24 light beams of the Pigeon Point Lighthouse
24 light beams concentrated by mighty lenses invented by monsieur Fresnel sweeping in circles through the darkness during the annual Lighting of the historic Pigeon Point Lighthouse
Tom dobyvatelem kóty   Lisa demands to go home
Tom asked to scale the hilltop -- and Lisa to drive back home.

Then we failed to find a place to eat in Hollister; we ended in a nondescript pizzeria. Having gotten back home by three, Sid and the kids laid down to have a nap -- yet only Sid fell asleep -- I fear that my afternoon siestas are over. Tom has not been sleeping for a few months now, Lisa remains bothersome for an hour, getting up and out, only to have a half hour nap. I shall abolish this ineffective model and we shall go out instead. Darkness comes early these days, by five or so, and thus we fit a small walk in -- and kids can go to bed earlier, shortening the time when they're up but nothing can be done since it's dark and cold outside.
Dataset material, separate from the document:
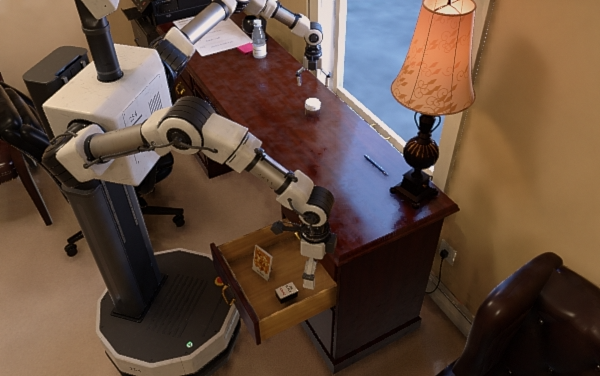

That Saturday, I pulled Sid out of bed by five p.m., we jumped in our bus and headed for the lighthouse at Pigeon Point. It was a dark and foggy evening, while we raced down the unusually deserted scenic road. Sid and I discussed the question to what extent we have been sane to undertake such an adventure. Tom watched a kids' show, Lisa slept. Finally we reached the last one of the fifty miles -- and an impressive glow welcomed us. It did not come from the lighthouse, though -- local traffic on highway 1 was controlled by police, and people in festive mood streamed between their parked cars and the lighthouse. When we stumbled out of the intersection illuminated by arc floodlights powered by huge, screaming portable generators, and finally managed to get our bearings in all the darkness and fog, we spotted the lighthouse. Once every year, on a Saturday closest to the anniversary of its opening (November 15, 1872), the Pigeon Point Lighthouse turns on the lights behind its original, historic Fresnel lenses, for whole two hours. This year's fog had added mystery and dignity to the show. There was nothing spooky or depressive about it, perhaps due to the many crowds of admirers, perhaps due to merry Christmas lights decorating the paths. It surprised me how many people came to see this lonely lighthouse on such a unfriendly night. Thus Sid and I concluded that we may not have completely lost our minds (yet).

Wrapped in fleece jackets and windbreakers, we spent almost an hour on Pigeon Point. We took advantage of our favorite Sabieng Thai in Santa Cruz for a late dinner, and got back home by nine thirty. On the way back, Tom slept; we skipped the kids' batch and put them right to bed. So much for a day of rest -- give me more of them and I shall need vacation!